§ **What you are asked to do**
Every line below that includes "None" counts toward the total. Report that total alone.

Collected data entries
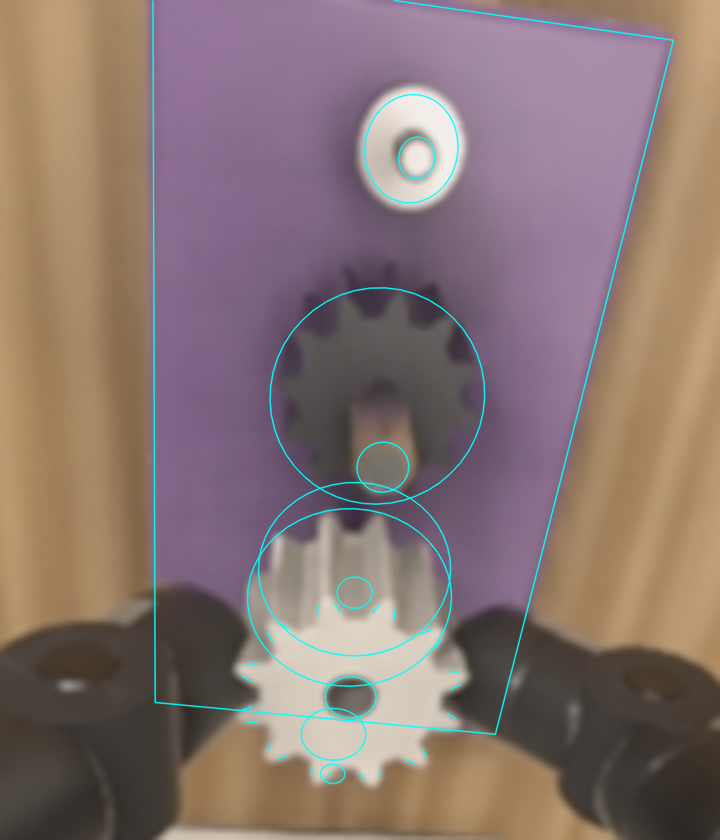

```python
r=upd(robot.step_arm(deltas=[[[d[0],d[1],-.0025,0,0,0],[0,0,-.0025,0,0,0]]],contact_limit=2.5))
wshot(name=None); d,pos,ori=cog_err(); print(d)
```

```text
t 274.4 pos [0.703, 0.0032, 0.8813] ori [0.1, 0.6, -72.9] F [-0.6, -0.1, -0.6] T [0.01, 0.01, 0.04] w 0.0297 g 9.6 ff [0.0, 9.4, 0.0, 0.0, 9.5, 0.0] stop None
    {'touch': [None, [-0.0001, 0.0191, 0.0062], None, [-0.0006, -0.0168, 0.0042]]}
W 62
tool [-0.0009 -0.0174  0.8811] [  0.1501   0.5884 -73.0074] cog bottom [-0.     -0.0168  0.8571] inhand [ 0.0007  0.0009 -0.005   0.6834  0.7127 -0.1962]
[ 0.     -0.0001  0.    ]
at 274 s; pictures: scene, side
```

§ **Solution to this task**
3